From left to right are the JY-27A, YLC-8B, and SLC-7. Source: Via dy.163.com
JY-27A 3-D long-range surveillance/guidance radar. Operating in the VHF band, it adopts 2-D electronic scanning in azimuth and elevation. It is active phased array system, and it is stated to be resistant to jamming and with ‘high measurement accuracy’. The trailer-mounted radar is in service and has been spotted in Shigatse, Tibet, for example.
There are unverified claims that the radar can pick up hostile stealth fighters at ranges of up to 500km. If these reports are accurate, such Chinese radars could swiftly nullify the advantages of stealth aircraft. The JY-27A is also designed to address the ballistic missile threat.
The Nanjing Research Institute of Electronic Technology (NRIET) is at the forefront of CETC's programme and produced two of the units on display at the Zhuhai air show, the YLC-8B and SLC-7.
While the YLC-8B, a 3-D surveillance radar that operates in the IEEE UHF band (300 Mhz-1 GHz), had already been exhibited at Zhuhai in 2014, the SLC-7 made its debut at the show this year.
The long-range, early-warning YLC-8B is a UHF-band 3-D radar that appeared in Zhuhai two years ago. It utilises full coherent digital-pulse compression and moving target detection technology.
The SLC-7 operates in the IEEE L-band (1-2 GHz). According to NRIET, it with digital scanning in azimuth and elevation, as well as mechanical scanning in azimuth.
This was the first time this radar had been shown to the public.
The JY-50 is a 2-D passive radar for air surveillance and early warning in critical areas.
Yet another radar system was the JY-50, this being a 2-D passive system. It was ‘mainly for air surveillance and early warning in silence of vital and critical areas’. This truck-mounted digital radar is claimed to have an ‘excellent stealth target detection capability’.
China Electronics Corporation (CEC) is another radar manufacturer. The REL-4 is a long-range 3-D radar that operates in the L-band. This mechanically scanned system is used for target guidance and air surveillance. CEC said, ‘It can integrate and manage information from several radars to complete data fusion and to form an area network.’

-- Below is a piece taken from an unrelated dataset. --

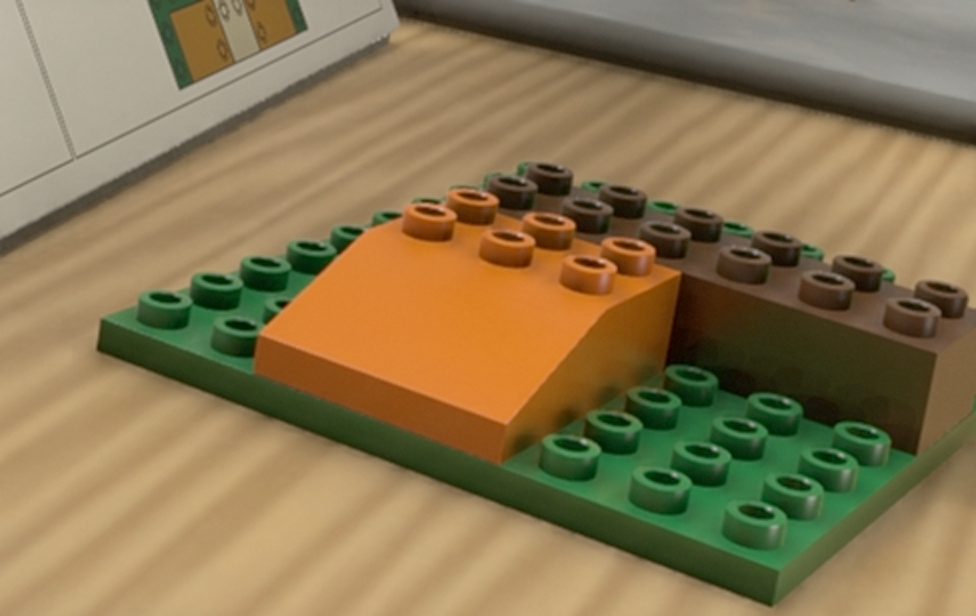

CETC reported in September that the country’s first single-photon quantum radar system could detect stealthy aircraft at a 100km range using quantum entanglement.
Such quantum-based radars mounted on vehicles or aircraft could detect stealthy aircraft at long ranges .

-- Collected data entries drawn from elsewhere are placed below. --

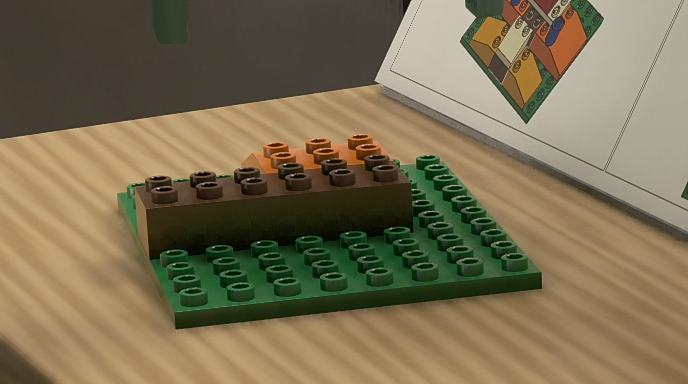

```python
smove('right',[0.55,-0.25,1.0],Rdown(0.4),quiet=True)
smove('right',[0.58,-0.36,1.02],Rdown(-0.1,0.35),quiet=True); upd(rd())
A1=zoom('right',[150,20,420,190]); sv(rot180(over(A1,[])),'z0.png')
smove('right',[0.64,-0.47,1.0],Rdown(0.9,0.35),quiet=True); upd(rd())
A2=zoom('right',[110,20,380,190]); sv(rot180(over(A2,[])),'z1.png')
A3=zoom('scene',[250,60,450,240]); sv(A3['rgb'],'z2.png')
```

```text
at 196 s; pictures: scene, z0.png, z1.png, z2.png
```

DARPA and Lockheed Martin are investing in similar radar technologies.
CETC is working with scientists at the University of Science and Technology of China in Hefei, Anhui province, which has achieved many breakthroughs in quantum physics, including developing the world’s first quantum satellite.
With regional countries such as India, Japan and South Korea joining the US in inducting stealth fighters in coming years, China’s radar capabilities, whether hyped up or not, will give them pause for thought.
The exhibition of these radars at the Zhuhai Air Show also shows what technology is also available to export clients.